Wednesday, March 12, 2008
If you go
What: Oak Creek election forum, sponsored by the League of Women Voters
When: 7 p.m. Tuesday
Where: South Routt Community Center
Oak Creek election calendar
Today: Last day to fill a vacancy in nominations (due to death or withdrawal)
Monday: Last day to appoint election judges
March 22: Last day to give written or printed notice of election
March 28: Last day to file application for absentee ballot
April 1: Election Day
April 8: Last day to make abstract of votes; last day for interested party to request a recount
April 11: Recounts must be completed
April 18: Last day to contest election if no recount is conducted
April 21: Last day to contest if recount is conducted
Steamboat Springs While Hayden officials consider canceling the town's election because of unopposed races, Oak Creek is gearing up for heavily contested races for mayor and trustee positions. The interest could be a reflection of a number of contentious issues in the South Routt town, including how the town's police force carries out its duties.
Three candidates are running for mayor, and 11 candidates are seeking four trustee seats in the April 1 municipal election. Current mayor J. Elliott will face former trustee Bill Paxton and former mayor Gerry Greenwood.
Elliott, who was first elected to the Town Board in 2002, was appointed mayor in November 2006 after Kathy "Cargo" Rodeman resigned. Elliott said he is seeking re-election to continue work on the town's current projects, including pending annexations, the update to the town's Comprehensive Plan, and sewer and wastewater projects.
"We've got a lot on our plate we've got to deal with," Elliott said.
Paxton served on the Town Board from 2000 to July 2006, when he resigned citing dissatisfaction with town decisions regarding several Oak Creek residents. Later that year, Paxton submitted a letter of interest for the position of mayor after Rodeman's resignation.
Paxton is aiming to get back into town government because he is disappointed with its current leadership.
"I think there needs to be a change, and I think I can make that change," he said.

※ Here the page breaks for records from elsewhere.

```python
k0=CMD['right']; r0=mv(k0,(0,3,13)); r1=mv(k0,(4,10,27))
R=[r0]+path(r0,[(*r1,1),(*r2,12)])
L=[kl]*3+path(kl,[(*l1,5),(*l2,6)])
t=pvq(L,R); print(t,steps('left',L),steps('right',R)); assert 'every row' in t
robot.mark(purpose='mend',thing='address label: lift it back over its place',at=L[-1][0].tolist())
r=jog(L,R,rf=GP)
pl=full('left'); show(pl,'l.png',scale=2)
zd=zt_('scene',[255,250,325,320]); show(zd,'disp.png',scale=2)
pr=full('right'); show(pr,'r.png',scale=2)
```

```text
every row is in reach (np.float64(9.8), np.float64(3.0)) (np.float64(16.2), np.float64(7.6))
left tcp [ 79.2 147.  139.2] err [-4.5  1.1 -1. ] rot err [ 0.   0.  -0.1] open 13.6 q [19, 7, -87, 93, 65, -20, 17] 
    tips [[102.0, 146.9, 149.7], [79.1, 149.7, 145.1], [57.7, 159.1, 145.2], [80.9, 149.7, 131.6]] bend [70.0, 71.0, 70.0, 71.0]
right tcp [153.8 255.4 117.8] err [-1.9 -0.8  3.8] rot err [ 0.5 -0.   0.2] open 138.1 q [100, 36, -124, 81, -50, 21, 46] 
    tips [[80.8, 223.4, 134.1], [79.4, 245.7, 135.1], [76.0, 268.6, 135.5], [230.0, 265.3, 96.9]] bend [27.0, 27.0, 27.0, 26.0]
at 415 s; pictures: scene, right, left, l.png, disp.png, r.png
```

Greenwood serves on the Oak Creek Planning Commission and spent 10 years on the Oak Creek Fire Protection District Board. Greenwood also served a one-year appointed term as mayor after five years on the Town Board in the 1990s, he said.
Greenwood said it would be "premature" to discuss his candidacy prior to next week's election forum.
Mayoral and trustee candidates will outline their platforms Tuesday at an election forum at the South Routt Community Center sponsored by the League of Women Voters.
Eleven candidates are running for the four vacancies up for election on the Oak Creek Town Board. The top three vote getters will serve four-year terms, and the fourth-place candidate will serve a two-year term.
Chuck Wisecup, John Crawford and Steve "Spike" Beven seek to serve another term on the Town Board. The seats occupied by Mayor Pro-Tem Angie Krall and Trustee Dave Fisher are not up for election. Tom Bleuer, who was appointed in July 2006 to fill the vacancy created by Paxton's resignation, is not seeking re-election.
Crawford has served as trustee since 2002, and Beven since 2004. Wisecup was appointed to the board in December 2006.
The incumbents will be challenged by Wendy Gustafson, Josh Voorhis, Richard Wisecup, Bernard Gagne, Ed Paxton, Cal Martindale, Dave Ege and Larry "L.A." Anderson.
Town Clerk Karen Halterman urged local residents to turn out for the April 1 election. In Oak Creek's most recent town election in 2006, only about half of the town's 500 or so registered voters cast ballots, Halterman said.
"In a lot of years past, we haven't had a lot of people turn out to vote," Halterman said.
That might not be the case next month. Last week, residents packed Town Hall for a public forum about police issues. Many residents have expressed displeasure with new police Chief Russ Caterinicchio; others support increased law enforcement. Recent Town Board meetings have been well attended, and issues such as annexation also have become hot-button topics.